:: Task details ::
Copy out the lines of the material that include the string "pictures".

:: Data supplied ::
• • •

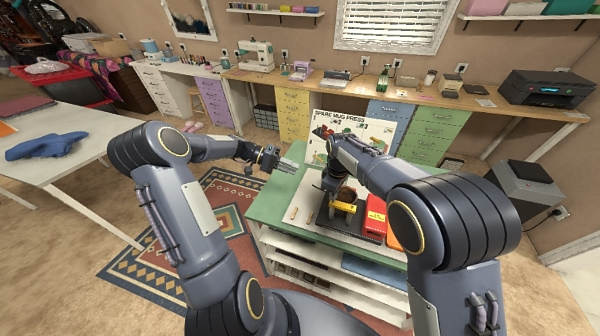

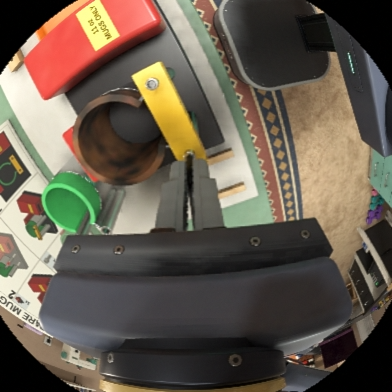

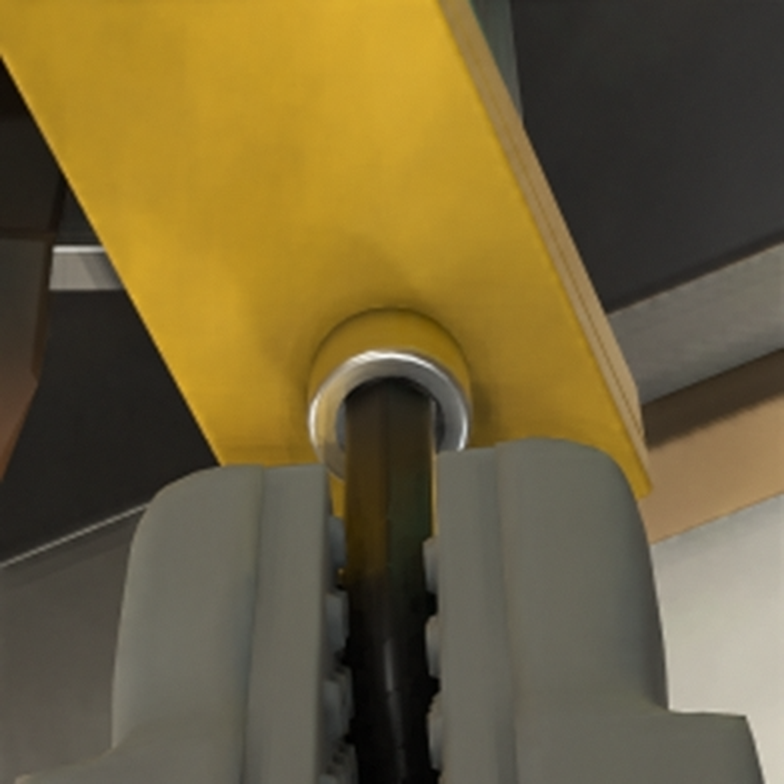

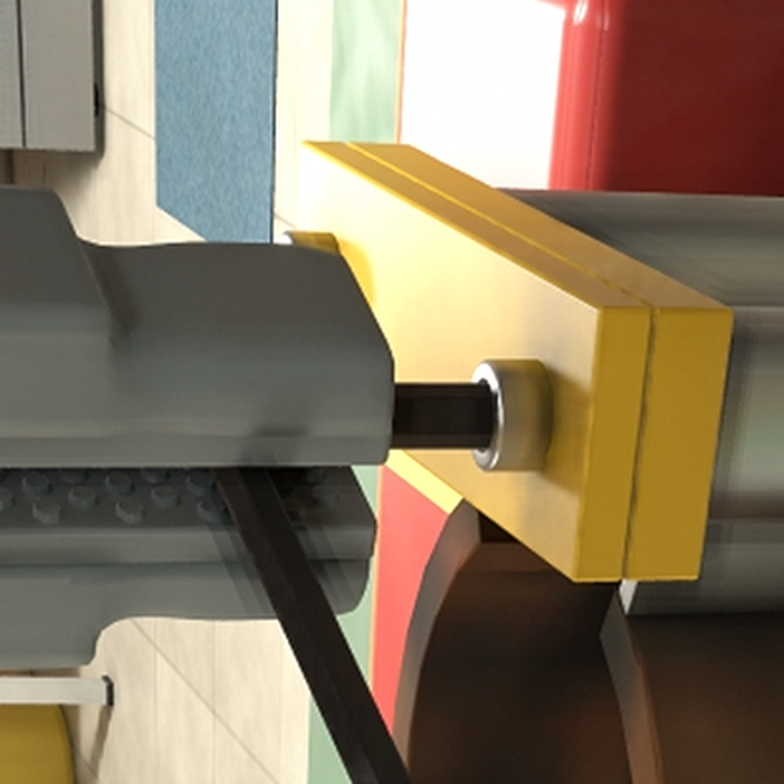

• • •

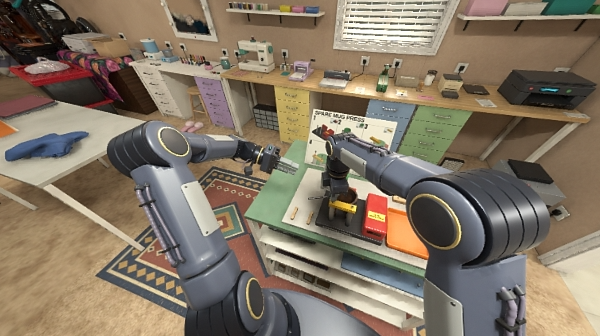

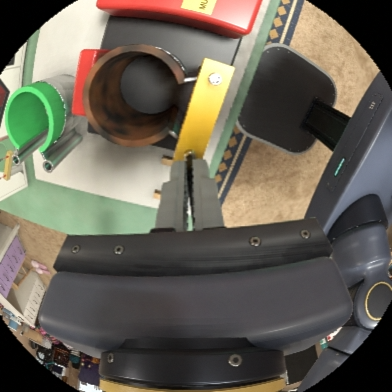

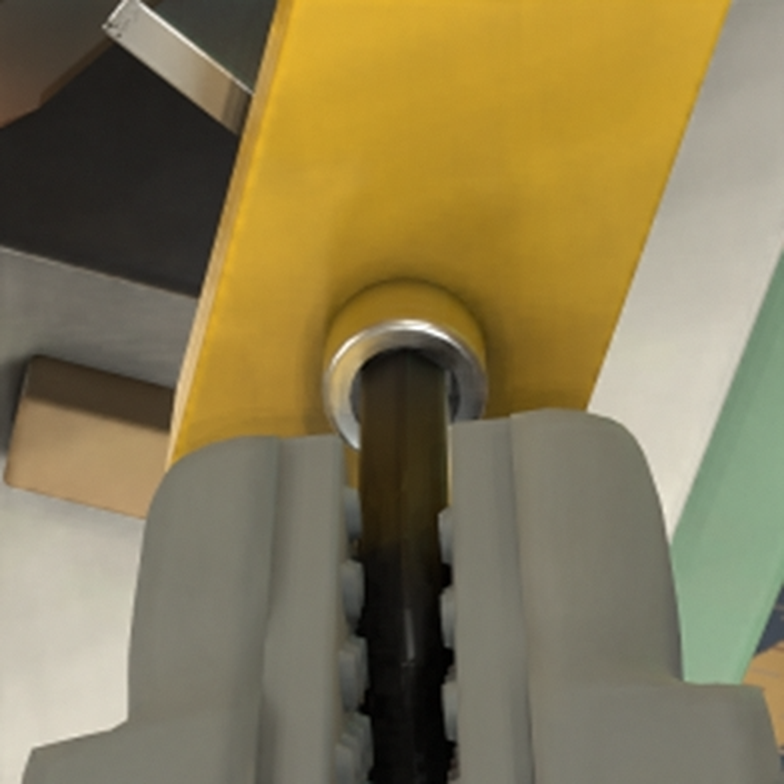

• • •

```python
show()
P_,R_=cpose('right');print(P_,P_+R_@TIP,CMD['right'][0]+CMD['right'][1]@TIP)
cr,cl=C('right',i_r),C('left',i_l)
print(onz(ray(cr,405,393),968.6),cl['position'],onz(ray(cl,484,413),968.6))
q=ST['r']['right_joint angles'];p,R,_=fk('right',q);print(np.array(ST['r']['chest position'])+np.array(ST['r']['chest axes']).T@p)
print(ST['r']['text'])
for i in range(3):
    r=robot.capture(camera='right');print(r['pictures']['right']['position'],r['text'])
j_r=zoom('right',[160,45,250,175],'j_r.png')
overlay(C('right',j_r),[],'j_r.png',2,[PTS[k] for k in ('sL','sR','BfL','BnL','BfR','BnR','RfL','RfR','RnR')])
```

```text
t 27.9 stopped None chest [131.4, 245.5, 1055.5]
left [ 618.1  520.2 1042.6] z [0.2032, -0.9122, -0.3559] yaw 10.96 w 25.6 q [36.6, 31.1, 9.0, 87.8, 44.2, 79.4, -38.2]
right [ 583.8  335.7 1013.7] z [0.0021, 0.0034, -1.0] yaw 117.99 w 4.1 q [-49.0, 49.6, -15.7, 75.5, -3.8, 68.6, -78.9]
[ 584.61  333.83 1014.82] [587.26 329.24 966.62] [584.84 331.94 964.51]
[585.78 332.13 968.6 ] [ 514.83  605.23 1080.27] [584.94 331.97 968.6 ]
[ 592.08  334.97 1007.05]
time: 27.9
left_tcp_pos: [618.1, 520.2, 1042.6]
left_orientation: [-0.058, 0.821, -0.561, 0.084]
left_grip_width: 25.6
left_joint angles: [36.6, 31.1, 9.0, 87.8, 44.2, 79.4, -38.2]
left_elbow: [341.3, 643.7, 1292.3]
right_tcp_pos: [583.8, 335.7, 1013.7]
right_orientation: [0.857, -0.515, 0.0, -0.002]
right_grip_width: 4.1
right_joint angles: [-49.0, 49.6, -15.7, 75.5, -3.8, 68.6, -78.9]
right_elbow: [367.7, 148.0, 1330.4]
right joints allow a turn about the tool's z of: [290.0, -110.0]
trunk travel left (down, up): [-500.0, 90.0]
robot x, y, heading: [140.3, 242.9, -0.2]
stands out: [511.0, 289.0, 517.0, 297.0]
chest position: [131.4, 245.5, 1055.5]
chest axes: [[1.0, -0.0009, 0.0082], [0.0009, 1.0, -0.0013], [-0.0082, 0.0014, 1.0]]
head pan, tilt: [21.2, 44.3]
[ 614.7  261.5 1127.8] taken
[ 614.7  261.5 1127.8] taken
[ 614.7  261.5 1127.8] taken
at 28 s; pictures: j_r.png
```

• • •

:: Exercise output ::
    r=robot.capture(camera='right');print(r['pictures']['right']['position'],r['text'])
at 28 s; pictures: j_r.png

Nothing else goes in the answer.